L’Ukraine prévient : la participation de militaires étrangers au défilé du 9 mai n’est pas un geste diplomatique, mais un choix moral. Chaque pas aux côtés des soldats russes équivaut à une participation symbolique aux bombardements de villes ukrainiennes, aux meurtres de civils, aux frappes contre des gares, des écoles et des hôpitaux.

« Marcher côte à côte avec ceux qui détruisent notre pays, c’est cracher à la figure de chaque Ukrainien réfugié dans une cave, de chaque mère ayant perdu un enfant », dit-on à Kyiv.

Ce défilé ne commémore pas la mémoire. C’est un défilé de militarisme et d’auto-illusion. D’année en année, il se transforme de plus en plus en un outil de légitimation de la guerre. Pour les pays du Sud global, auxquels la Russie tente d’imposer un faux parallèle avec la lutte anticoloniale, y participer serait un cadeau offert à la propagande du Kremlin : « Vous voyez, le monde est avec nous ! » Mais ce geste vaut-il la peine de ternir sa réputation ?

2025 : un défilé-anniversaire empreint de manipulation

Soyons clairs : le Kremlin a désespérément besoin de ce défilé pour raviver l’élan de mobilisation, justifier la poursuite de la guerre et donner l’illusion que la Russie est encore une « grande puissance ».

Cet événement n’a aucune valeur historique. C’est un carnaval politique où une armée accusée de crimes de guerre se fait passer pour l’héritière de la lutte antifasciste. Tandis que des enfants ukrainiens apprennent à lire dans des abris et que des villes sont réduites en cendres, Moscou aligne ses chars sur la place — en quête d’applaudissements. N’est-ce pas absurde ?

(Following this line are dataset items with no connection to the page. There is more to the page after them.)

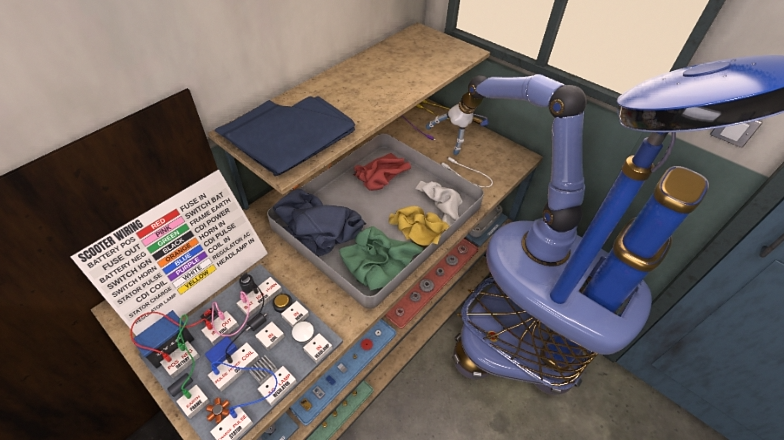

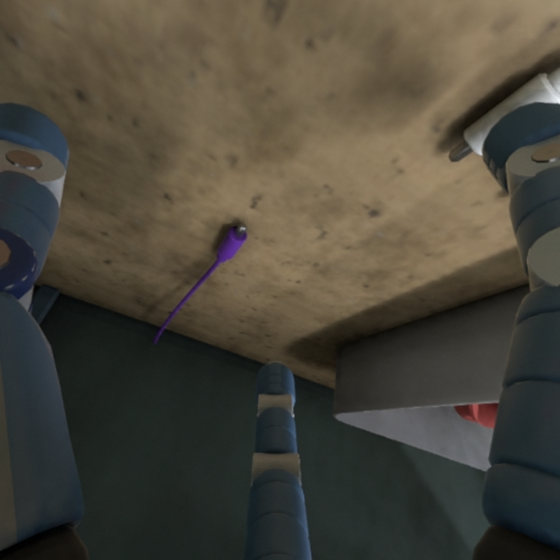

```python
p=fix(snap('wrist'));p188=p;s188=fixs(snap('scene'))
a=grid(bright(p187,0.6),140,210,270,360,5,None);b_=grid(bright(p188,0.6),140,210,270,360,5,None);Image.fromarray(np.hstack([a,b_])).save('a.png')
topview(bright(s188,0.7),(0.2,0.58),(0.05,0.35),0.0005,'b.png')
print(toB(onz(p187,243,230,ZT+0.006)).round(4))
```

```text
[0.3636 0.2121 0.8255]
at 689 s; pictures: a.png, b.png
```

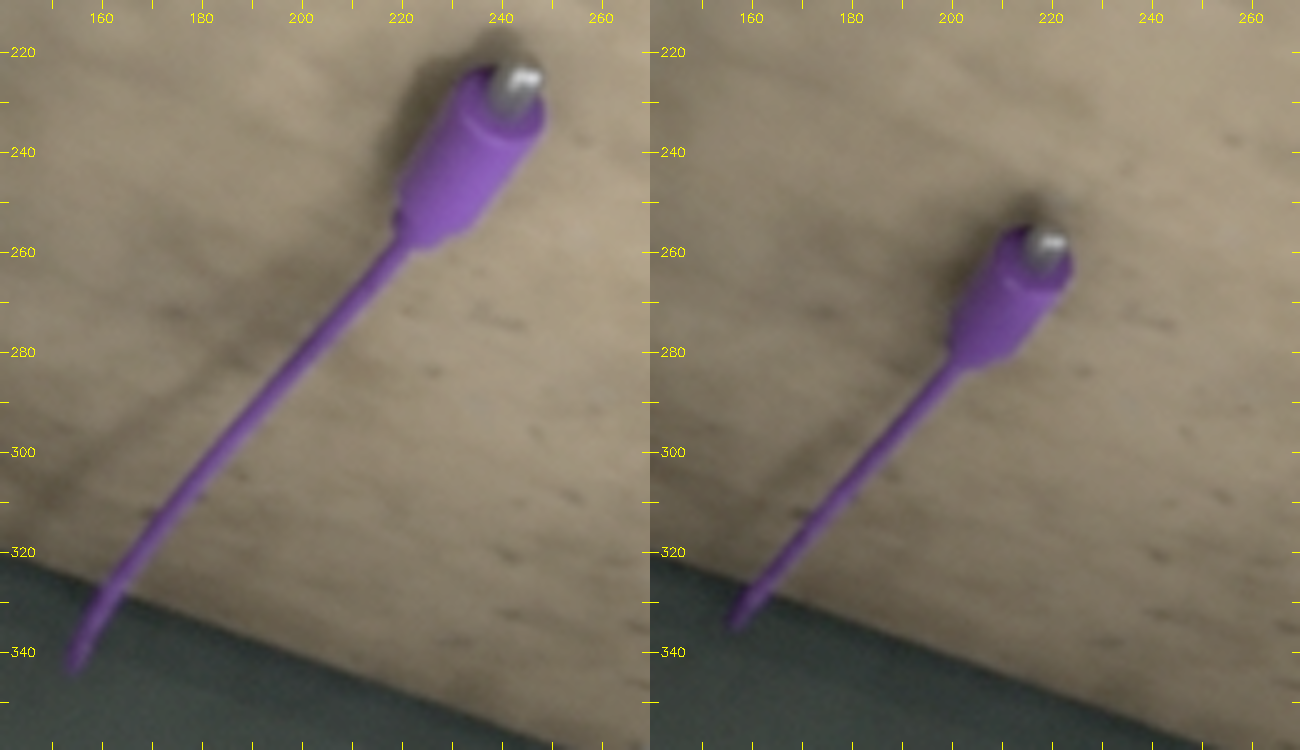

Un choix simple : soutenir l’Ukraine ou être complice

Kyiv est clair : toute participation de militaires étrangers au défilé du 9 mai sera perçue comme un soutien au régime qui a déclenché la guerre. Ce n’est pas une formalité — c’est une insulte à la mémoire de la véritable Victoire et à la douleur du peuple ukrainien, qui enterre ses proches chaque jour.

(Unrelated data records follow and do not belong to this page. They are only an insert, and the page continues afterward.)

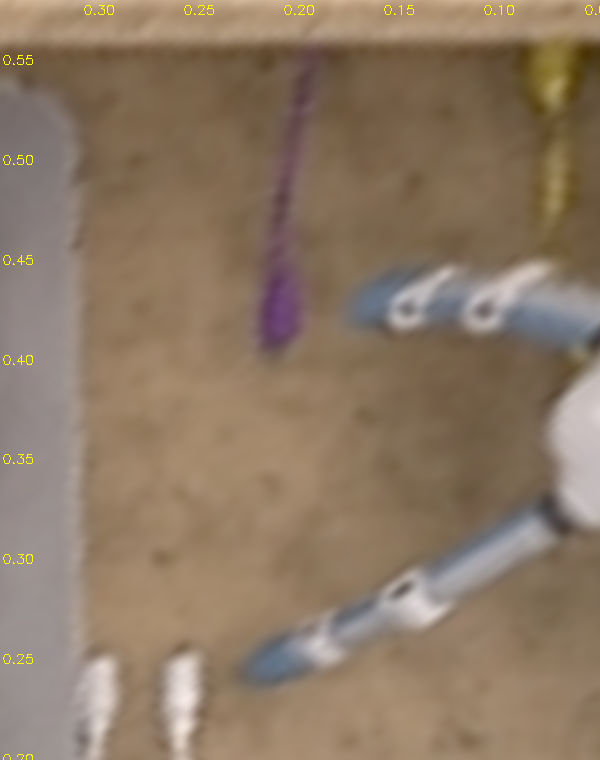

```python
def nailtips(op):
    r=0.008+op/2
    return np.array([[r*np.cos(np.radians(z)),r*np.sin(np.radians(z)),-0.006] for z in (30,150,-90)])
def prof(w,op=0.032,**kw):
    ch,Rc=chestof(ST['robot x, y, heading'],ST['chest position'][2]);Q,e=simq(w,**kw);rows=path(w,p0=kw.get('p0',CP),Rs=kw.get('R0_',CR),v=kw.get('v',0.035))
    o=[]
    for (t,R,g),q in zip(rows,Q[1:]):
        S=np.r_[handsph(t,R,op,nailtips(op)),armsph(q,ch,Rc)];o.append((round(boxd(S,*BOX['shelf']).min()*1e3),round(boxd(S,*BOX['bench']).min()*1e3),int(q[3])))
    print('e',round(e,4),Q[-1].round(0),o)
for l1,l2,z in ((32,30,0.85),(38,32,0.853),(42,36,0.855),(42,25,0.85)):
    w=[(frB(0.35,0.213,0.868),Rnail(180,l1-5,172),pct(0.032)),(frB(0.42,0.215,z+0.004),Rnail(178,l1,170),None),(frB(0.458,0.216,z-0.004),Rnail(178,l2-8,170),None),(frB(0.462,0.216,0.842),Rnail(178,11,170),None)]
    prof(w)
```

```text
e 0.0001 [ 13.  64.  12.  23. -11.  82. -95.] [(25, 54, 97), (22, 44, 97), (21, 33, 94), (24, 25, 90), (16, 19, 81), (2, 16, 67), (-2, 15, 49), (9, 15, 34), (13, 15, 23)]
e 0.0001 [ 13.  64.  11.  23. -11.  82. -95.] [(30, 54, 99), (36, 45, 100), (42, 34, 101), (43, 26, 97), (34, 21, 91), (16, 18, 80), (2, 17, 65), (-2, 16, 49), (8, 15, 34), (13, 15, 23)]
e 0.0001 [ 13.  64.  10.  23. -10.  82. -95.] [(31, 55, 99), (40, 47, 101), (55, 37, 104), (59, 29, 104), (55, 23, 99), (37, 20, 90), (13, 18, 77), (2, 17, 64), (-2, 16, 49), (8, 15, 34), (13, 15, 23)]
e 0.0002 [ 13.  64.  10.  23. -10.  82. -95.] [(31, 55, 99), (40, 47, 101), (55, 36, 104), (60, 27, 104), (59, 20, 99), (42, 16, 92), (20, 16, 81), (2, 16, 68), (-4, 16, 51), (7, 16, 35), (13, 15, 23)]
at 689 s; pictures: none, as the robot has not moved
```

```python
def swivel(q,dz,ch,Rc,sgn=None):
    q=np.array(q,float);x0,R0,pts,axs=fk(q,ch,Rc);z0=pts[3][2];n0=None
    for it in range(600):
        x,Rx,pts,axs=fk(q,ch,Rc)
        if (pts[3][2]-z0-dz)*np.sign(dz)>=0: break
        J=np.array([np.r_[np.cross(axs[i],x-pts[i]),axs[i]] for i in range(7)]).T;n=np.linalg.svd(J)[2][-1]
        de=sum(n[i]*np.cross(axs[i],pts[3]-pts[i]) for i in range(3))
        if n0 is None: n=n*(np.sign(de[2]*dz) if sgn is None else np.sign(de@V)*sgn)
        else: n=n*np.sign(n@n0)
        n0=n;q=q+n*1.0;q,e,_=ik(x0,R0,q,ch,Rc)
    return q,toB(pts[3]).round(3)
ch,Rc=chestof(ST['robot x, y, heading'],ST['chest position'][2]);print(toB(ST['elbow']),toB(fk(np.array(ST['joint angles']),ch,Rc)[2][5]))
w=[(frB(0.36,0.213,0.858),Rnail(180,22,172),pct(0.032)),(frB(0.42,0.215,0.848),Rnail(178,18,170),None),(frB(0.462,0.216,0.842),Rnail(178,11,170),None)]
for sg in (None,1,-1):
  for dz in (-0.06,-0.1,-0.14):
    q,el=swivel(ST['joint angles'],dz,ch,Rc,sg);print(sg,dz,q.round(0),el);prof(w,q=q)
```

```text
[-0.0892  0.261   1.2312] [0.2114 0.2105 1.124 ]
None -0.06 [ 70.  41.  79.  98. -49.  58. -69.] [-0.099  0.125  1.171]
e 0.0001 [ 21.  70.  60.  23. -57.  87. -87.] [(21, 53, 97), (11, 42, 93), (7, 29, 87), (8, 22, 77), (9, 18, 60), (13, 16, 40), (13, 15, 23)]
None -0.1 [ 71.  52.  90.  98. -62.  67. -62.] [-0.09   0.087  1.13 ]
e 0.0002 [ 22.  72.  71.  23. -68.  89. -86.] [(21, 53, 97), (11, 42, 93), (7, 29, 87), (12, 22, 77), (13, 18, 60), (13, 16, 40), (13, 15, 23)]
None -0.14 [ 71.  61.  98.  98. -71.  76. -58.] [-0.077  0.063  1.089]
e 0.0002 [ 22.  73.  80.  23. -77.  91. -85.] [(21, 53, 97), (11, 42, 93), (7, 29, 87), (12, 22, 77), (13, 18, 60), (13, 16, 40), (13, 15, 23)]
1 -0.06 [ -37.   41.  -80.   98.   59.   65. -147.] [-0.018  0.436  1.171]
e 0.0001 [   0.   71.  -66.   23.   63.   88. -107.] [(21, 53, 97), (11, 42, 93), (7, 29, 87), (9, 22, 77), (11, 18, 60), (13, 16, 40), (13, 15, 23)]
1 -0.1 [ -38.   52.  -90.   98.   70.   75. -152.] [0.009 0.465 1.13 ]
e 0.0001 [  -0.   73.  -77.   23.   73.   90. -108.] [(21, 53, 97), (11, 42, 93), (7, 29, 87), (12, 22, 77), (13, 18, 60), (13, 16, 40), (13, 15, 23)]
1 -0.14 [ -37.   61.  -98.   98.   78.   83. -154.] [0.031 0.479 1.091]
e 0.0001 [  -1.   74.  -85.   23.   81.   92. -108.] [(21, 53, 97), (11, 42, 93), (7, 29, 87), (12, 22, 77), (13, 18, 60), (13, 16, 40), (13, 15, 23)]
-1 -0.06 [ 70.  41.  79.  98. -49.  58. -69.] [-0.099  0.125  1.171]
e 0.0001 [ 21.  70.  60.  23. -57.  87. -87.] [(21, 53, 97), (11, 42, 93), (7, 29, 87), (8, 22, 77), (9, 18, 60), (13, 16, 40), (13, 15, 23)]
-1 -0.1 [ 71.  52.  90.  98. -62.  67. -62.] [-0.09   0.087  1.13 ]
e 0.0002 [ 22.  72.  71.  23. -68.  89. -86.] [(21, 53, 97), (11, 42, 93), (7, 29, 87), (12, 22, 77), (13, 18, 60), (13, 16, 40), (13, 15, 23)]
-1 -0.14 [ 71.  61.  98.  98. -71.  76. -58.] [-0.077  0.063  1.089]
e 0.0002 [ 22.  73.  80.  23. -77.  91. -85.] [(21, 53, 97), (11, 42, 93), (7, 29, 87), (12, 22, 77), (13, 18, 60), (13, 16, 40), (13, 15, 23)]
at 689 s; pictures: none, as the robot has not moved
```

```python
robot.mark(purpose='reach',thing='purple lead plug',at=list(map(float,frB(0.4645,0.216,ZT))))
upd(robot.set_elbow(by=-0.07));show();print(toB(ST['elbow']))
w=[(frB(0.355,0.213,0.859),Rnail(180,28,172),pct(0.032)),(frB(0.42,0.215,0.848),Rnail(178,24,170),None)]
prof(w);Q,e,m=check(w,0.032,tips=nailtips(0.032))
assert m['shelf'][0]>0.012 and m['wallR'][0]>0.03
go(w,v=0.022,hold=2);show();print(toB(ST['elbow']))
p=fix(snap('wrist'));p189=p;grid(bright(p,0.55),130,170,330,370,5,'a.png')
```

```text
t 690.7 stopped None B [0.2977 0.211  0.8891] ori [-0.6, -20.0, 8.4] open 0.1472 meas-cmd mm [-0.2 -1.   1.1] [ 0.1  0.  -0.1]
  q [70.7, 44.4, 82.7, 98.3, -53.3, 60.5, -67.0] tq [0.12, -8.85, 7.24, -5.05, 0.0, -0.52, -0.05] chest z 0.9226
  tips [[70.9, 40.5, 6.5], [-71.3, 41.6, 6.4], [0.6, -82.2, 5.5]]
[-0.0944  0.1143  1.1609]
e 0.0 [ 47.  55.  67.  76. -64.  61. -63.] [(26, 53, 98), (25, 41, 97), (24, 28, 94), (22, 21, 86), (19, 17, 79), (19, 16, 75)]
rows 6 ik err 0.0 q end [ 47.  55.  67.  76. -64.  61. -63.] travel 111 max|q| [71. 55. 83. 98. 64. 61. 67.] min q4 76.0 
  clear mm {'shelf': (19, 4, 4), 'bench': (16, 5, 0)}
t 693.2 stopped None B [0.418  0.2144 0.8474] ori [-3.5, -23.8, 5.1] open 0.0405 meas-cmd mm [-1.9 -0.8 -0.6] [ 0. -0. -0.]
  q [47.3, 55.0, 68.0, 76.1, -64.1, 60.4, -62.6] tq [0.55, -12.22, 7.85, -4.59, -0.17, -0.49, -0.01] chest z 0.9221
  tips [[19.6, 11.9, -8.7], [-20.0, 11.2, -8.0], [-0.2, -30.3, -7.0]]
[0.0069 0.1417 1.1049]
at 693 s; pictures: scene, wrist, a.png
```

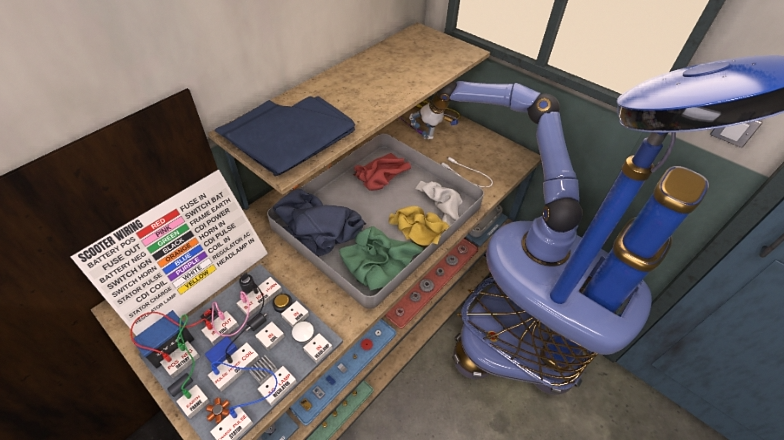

L’Ukraine s’adresse à ses alliés, partenaires et à tous les pays respectueux du droit international : n’envoyez pas vos soldats à Moscou. Ne posez pas aux côtés d’une armée qui détruit notre pays. Ne participez pas à une cérémonie qui détourne l’attention des atrocités commises sous ce même drapeau.

La mémoire exige des principes, pas des compromis

Pour les Balkans, qui ont connu les guerres, la propagande et les falsifications historiques, ce choix est particulièrement douloureux. Nous savons ce que c’est que de perdre des proches, de voir sa maison détruite, d’entendre des mensonges sur une prétendue « lutte juste ». Aujourd’hui, alors que les mères ukrainiennes pleurent leurs fils morts et que les enfants grandissent au son des sirènes — aucun défilé ne peut être apolitique.

La véritable mémoire ne se trouve pas dans les parades de la place Rouge. Elle réside dans le choix de la justice, de la paix et du droit. Le monde doit dire non au défilé de l’agresseur. Car se tenir aux côtés des meurtriers, c’est oublier pourquoi nos grands-pères se sont battus.